The disease is a leading cause of mortality among children under the age of five years globally, according to a 2018 World Health Organisation (WHO) and UNICEF Report Child Health Epidemiology Reference Group. In Kenya, a study revealed that it is the second leading cause of death among children under the age of five years and 1 in 4 children die of it in this age group.
“Pneumonia can be prevented by immunization, adequate nutrition, and by addressing environmental factors such as encouraging good hygiene in crowded homes,” said Linda Misiko Save the Children Child Health Technical Advisor
Pneumonia deaths usually occur when the immune system is weakened by malnutrition or insufficient breastfeeding and unable to fight the infection according to a report dubbed “Pneumonia-the forgotten killer”.
Timely diagnosis and appropriate treatment is critical to reduce deaths caused by pneumonia. Vaccines can prevent a large portion of pneumonia cases. A global immunization report, shows that the percentage of Kenyan children routinely vaccinated against the illness is increasing, reaching 84 percent by 2018. Amoxicillin dispersible tablets are the recommended treatment for non-severe pneumonia. A pulse oximeter is required to diagnose those severe cases that have low oxygen levels. The small device fits over a child’s finger to detect hypoxemia by measuring the percentage of oxygen saturation in the blood. Once diagnosed, oxygen therapy is essential.

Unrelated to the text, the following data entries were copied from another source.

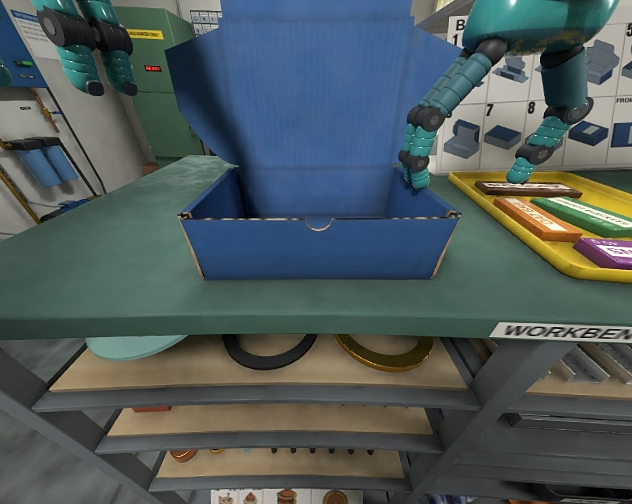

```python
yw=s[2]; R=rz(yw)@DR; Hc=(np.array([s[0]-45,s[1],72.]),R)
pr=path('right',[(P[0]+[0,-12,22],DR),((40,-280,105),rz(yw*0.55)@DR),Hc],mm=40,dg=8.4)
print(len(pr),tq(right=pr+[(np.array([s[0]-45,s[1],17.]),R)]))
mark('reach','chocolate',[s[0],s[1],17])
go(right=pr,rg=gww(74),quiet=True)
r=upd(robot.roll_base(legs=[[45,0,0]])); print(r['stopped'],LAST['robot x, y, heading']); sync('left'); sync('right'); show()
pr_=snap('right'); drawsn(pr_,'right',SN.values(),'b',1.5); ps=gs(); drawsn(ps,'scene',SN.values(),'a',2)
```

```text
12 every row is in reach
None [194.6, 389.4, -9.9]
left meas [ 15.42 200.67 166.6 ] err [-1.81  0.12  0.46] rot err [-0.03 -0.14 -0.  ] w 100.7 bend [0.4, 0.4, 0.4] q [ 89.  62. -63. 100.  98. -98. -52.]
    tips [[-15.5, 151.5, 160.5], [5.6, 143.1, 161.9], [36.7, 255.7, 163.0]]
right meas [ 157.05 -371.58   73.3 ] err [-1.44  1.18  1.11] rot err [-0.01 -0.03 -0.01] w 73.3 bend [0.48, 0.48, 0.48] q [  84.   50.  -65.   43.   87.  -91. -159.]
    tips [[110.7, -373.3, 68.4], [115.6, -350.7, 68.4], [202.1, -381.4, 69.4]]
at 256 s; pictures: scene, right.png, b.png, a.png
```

In Turkana County inaccessibility to health facilities makes it challenging for children to receive timely diagnosis and treatment for pneumonia. It is on average 30-40 kilometers to the nearest health facility.
“Children who are lucky enough to get to the pediatric ward often have long distances to travel to get to the hospital and their families may not have the means or the funds to do so,” said Robert Lochuch, Save the Children Technical Officer Health and Nutrition.
“Usually children respond well to the antibiotics within a couple of days. The paediatric ward at LCRH sees a high volume of cases of children suffering with pneumonia. In the surrounding rural areas 6 to 7 out of every 10 children contracts severe pneumonia,” said John Ngasike Clinical Officer in charge at LCRH
Kenya has made strides to incorporate the treatment of pneumonia to the country’s healthcare system. In 2017, the Ministry of Health adopted Amoxicillin as a first-line treatment, per the WHO recommendations.
Save the Children in partnership with the Ministry of Health and Turkana County Government is implementing various interventions to manage pneumonia in children. Since nutrition is a contributor for pneumonia, a pilot project is integrating Severe Acute Malnutrition (SAM) and Moderate Acute Malnutrition (MAM) treatment into the Intergrated Community Case Management (iCCM). iCCM is an intervention of using a community approach where Community Health Volunteers are trained to identify, treat and refer cases of pneumonia, diarrhea, malaria and malnutrition for children under 5 years.